The family of depth-area curves using 30 different storm transpositions of 3 different maximized storms, plus the envelopment curve (black line) which represents an initial estimation of PMP.

Past PMP Projects

Below are probable maximum precipitation projects that have previously been completed here at MetStat. Additional projects that are underway may be found on the project portfolios page.

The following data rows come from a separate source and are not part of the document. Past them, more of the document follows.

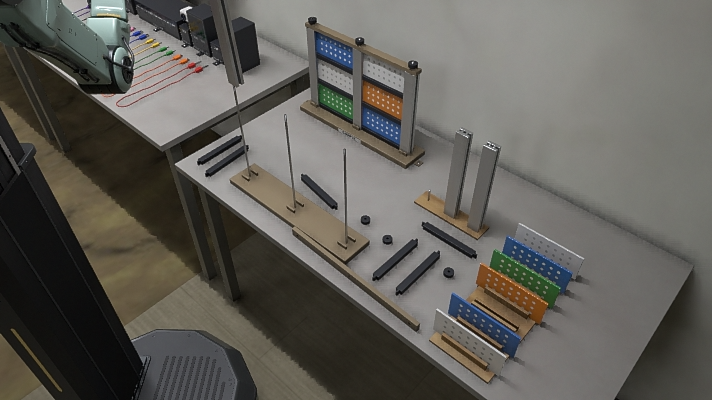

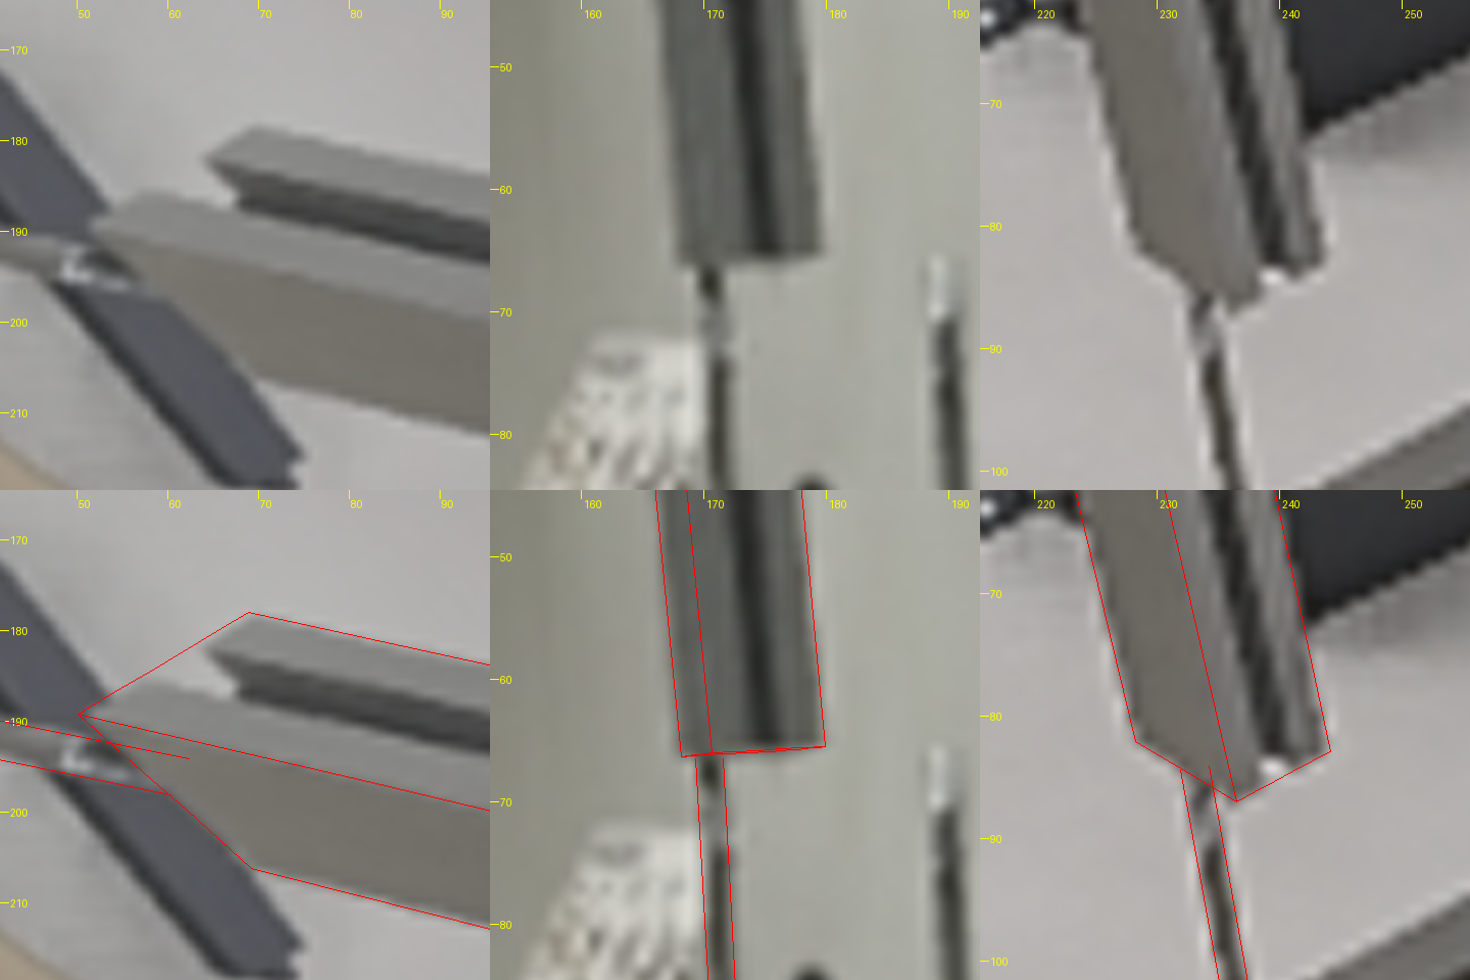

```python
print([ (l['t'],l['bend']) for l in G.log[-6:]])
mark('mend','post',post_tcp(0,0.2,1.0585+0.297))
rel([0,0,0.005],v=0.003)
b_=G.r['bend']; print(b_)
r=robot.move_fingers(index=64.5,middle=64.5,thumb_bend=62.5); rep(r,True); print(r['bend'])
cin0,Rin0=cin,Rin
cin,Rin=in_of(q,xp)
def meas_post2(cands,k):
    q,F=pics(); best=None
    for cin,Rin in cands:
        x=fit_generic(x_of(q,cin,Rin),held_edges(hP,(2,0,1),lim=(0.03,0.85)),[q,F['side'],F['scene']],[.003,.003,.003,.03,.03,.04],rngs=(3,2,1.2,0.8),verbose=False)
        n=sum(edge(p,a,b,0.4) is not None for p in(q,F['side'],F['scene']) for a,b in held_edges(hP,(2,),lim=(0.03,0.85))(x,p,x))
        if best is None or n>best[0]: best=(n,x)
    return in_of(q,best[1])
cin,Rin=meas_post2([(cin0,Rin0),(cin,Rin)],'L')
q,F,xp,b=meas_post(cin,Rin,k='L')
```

Henderson Mill Drainage Basin Springtime Maximum Rainfall

Henderson Mill is located in the high elevations of the Colorado Rockies where the risk to hydrologic infrastructure may be associated with rain-on-snow events. In this study, MetStat® conducted a storm search for extreme storms to identify rainfall-dominated precipitation patterns during the Spring runoff season for application in a maximum precipitation study. Using traditional methods for developing probable maximum precipitation, storm analyses were performed, which included: the generation of storm temporal and spatial patterns; development of depth-area-duration (DAD) curves; storm maximization and transposition; elevation adjustments; and, calculation of a maximum precipitation value. Storm maximization and transposition requires an assessment of the source and magnitude of moisture inflow into the storm using the HYSPLIT back-trajectory model (see figure). In addition, areal reduction factors were applied to reduce the point maximum precipitation to the area size of the watershed. The output from the springtime maximum precipitation study will be implemented in a hydrologic model with a snowmelt runoff climatology information to generate a rain-on-snow hydrograph for assessment of risk in the Henderson Mill drainage. This project was a collaborative effort between MetStat® and Atmospheric Science Consultants.

Backtrajectory and surface dewpoint analysis locations that were used to determine transposition factors in the Henderson Mill PMP project.